The Bipartisan Legal Advisory Group (BLAG), had to decide which of three options to follow:

  1. Accept the ruling of the District Court and the 1st. U.S. Court of Appeals that Section 3 of DOMA is unconstitutional. That would force the Federal Government to treat all legally married couples equally within the area served by this Court of Appeals: Maine, Massachusetts, New Hampshire, Puerto Rico, and Rhode Island. That was inconceivable, for two reasons:

    • If there is even a small possibility that DOMA could be found constitutional by the U.S. Supreme Court, then BLAG will undoubtedly proceed. Money is no concern, because BLAG can continue to draw on limitless tax dollars to fight for the preservation of inequality.

    • If BLAG allowed the Court of Appeals' decision to stand, loving committed same-sex married couples in other states would proably be encourgaged to initiate their own lawsuits.

  2. Ask the full Appeals Court to review the decision of their three-judge panel. This is unlikely because there are currently only five active judges on this Appeals Court. With three already having unanimously ruled that DOMA is unconstitutional, the outcome would be almost certain to repeat the panel's decision.

  3. Ask the U.S. Supreme Court (SCOTUS) to hear the case in the hope that it would overturn the Court of Appeals' decision. The Supreme Court can choose to either accept cases for review, or let the lower court's ruling stand.

BLAG chose to appeal the case to SCOTUS.

We speculate that the Court will almost certainly choose to accept the case, hear arguments in early 2012, and will deliver a 5 to 4 decision in mid-2013. Whether the vote will uphold DOMA or declare it unconstitutional is something about which we haven't the foggiest idea.

At one time, SCOTUS was required by law to review all lawsuits in which federal law had been declared unconstitutional.
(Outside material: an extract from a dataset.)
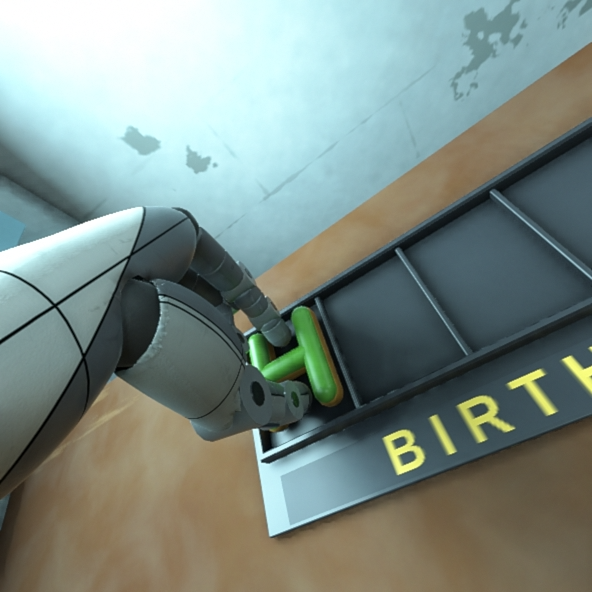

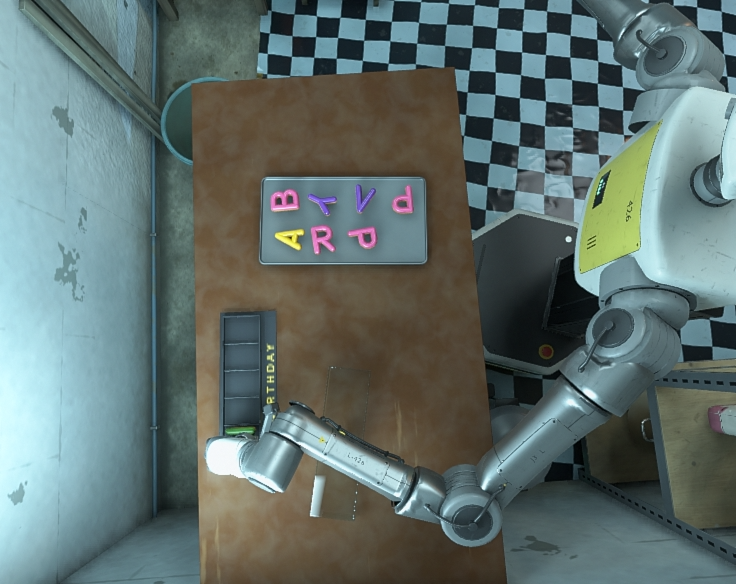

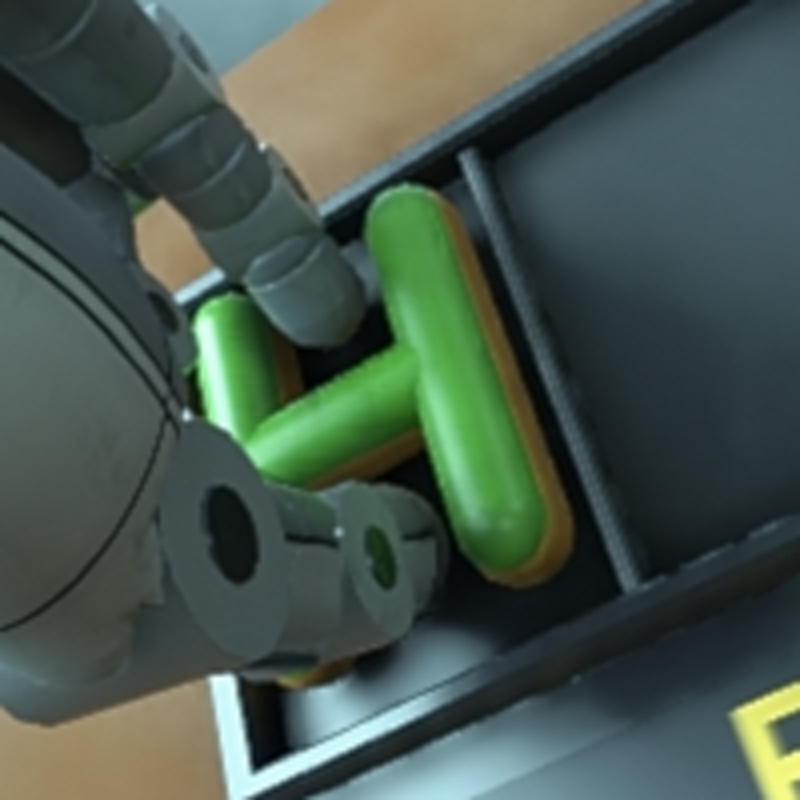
According to The Heritage Network:

"The Court asked Congress to give it the discretion not to hear such cases, while also promising to review them whenever they may arise.  Congress agreed, and the Court has kept its part of the bargain.  The upshot is that this case is headed for the Supreme Court, the Court (almost certainly) will decide to review it, and the Court will issue its decision before it recesses for the summer in 2013." 3

With the future security and finances of so many loving, committed same-sex couples -- and their children -- hanging in the balance, it is a pity that the judicial process cannot proceed at a faster pace.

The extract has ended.